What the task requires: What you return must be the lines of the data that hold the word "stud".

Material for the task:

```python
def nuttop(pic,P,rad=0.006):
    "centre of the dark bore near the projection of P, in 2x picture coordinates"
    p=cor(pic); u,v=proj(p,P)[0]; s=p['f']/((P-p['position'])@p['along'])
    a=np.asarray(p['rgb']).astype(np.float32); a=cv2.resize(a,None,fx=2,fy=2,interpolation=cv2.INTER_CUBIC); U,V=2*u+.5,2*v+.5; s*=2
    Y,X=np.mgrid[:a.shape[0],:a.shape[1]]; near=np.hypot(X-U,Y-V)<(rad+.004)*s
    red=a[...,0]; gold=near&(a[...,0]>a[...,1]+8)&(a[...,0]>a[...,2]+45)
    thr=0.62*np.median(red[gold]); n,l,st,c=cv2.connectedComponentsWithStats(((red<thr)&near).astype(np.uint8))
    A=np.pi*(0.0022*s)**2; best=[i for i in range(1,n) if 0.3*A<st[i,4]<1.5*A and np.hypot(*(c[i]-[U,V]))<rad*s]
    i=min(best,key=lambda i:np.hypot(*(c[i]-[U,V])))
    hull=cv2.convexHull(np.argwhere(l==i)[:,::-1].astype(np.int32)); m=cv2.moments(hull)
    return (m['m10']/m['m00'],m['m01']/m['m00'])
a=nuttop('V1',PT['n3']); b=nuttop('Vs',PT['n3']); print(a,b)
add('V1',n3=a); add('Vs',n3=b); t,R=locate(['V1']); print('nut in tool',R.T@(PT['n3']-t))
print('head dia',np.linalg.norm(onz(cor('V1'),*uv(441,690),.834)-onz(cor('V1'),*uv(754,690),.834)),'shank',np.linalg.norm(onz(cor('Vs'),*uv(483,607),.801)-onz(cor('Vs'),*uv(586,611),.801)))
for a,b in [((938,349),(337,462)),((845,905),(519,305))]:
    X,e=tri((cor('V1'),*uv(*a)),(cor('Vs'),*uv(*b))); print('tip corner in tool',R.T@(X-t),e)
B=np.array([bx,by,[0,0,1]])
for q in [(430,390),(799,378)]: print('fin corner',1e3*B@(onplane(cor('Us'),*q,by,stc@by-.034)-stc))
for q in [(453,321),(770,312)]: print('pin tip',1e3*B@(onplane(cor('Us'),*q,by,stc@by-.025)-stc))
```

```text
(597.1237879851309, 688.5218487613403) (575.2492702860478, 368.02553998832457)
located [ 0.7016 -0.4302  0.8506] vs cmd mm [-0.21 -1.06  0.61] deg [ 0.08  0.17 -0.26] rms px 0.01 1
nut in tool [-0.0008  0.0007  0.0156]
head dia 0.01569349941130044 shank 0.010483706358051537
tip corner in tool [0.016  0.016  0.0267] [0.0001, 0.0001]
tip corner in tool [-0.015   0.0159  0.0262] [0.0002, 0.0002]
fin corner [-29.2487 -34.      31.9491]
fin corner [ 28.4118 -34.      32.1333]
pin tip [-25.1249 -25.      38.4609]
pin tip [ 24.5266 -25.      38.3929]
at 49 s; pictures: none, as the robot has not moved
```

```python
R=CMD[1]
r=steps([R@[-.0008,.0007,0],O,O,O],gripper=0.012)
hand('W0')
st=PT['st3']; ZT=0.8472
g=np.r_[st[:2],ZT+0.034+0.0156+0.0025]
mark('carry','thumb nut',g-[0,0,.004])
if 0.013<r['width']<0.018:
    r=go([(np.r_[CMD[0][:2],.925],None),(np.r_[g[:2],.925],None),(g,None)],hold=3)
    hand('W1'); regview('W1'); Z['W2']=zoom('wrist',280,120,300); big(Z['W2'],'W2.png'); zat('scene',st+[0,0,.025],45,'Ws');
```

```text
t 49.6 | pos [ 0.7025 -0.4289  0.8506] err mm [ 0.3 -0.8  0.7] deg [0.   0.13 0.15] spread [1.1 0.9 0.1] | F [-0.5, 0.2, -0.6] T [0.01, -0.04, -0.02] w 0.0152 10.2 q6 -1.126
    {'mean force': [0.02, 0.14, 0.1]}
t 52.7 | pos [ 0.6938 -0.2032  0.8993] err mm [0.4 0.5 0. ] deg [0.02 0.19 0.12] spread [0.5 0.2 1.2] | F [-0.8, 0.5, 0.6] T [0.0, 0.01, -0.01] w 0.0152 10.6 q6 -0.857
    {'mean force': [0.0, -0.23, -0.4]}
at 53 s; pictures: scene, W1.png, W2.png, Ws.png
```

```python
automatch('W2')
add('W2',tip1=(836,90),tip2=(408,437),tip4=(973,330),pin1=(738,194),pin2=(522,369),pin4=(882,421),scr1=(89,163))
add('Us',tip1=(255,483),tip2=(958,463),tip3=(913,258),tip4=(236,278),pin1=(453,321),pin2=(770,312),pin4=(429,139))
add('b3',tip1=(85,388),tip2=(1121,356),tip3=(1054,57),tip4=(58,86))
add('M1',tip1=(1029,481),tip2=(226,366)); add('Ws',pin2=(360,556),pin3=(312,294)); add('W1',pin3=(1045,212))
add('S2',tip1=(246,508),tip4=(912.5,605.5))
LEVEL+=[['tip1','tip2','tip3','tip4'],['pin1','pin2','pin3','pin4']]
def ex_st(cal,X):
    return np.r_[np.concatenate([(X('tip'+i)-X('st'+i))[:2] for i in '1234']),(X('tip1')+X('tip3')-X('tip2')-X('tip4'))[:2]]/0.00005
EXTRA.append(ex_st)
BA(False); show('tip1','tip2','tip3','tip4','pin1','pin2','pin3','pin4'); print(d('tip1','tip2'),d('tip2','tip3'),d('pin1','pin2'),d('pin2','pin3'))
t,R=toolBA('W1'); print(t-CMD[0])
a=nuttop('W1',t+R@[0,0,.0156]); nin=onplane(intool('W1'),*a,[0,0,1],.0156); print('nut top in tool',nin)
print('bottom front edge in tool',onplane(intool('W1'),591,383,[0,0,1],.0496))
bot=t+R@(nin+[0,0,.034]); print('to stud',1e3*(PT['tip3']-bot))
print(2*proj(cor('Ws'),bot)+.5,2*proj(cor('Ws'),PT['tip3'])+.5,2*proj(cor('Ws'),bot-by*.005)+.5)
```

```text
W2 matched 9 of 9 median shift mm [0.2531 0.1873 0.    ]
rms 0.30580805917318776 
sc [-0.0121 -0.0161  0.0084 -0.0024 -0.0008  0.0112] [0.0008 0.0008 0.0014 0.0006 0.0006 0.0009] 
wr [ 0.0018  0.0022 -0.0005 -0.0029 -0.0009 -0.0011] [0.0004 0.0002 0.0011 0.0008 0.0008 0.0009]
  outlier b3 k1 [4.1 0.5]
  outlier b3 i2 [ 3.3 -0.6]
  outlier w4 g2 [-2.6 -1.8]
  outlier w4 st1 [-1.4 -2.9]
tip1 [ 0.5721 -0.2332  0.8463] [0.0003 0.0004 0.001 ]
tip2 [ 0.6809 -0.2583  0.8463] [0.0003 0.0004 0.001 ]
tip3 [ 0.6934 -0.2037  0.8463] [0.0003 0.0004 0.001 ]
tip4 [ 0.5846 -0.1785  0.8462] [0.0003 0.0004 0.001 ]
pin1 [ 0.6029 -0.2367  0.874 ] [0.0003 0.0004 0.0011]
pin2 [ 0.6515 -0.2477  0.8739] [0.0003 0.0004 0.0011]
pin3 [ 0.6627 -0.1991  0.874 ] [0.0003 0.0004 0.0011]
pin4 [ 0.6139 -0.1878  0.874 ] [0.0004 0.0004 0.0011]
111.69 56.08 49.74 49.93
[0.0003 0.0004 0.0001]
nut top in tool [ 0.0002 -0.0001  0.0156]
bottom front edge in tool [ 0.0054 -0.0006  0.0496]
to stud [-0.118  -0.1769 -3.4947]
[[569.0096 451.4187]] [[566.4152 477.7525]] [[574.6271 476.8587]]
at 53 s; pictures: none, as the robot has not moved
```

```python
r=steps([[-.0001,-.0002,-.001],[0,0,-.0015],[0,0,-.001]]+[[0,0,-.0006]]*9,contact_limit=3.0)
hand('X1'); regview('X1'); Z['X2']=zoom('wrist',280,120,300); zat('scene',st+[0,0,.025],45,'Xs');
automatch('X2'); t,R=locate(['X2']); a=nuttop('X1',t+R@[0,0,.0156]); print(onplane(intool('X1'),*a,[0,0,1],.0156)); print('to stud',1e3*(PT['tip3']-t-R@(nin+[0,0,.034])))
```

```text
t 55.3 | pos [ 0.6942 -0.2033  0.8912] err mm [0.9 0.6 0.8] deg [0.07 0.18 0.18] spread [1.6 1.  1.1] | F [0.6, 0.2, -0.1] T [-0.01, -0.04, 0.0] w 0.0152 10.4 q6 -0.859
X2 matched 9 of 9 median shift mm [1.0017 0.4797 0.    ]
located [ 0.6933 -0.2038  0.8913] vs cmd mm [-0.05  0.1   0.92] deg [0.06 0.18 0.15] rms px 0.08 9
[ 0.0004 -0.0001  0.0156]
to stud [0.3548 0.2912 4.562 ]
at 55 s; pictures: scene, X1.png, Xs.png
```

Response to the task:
bot=t+R@(nin+[0,0,.034]); print('to stud',1e3*(PT['tip3']-bot))
to stud [-0.118  -0.1769 -3.4947]
automatch('X2'); t,R=locate(['X2']); a=nuttop('X1',t+R@[0,0,.0156]); print(onplane(intool('X1'),*a,[0,0,1],.0156)); print('to stud',1e3*(PT['tip3']-t-R@(nin+[0,0,.034])))
to stud [0.3548 0.2912 4.562 ]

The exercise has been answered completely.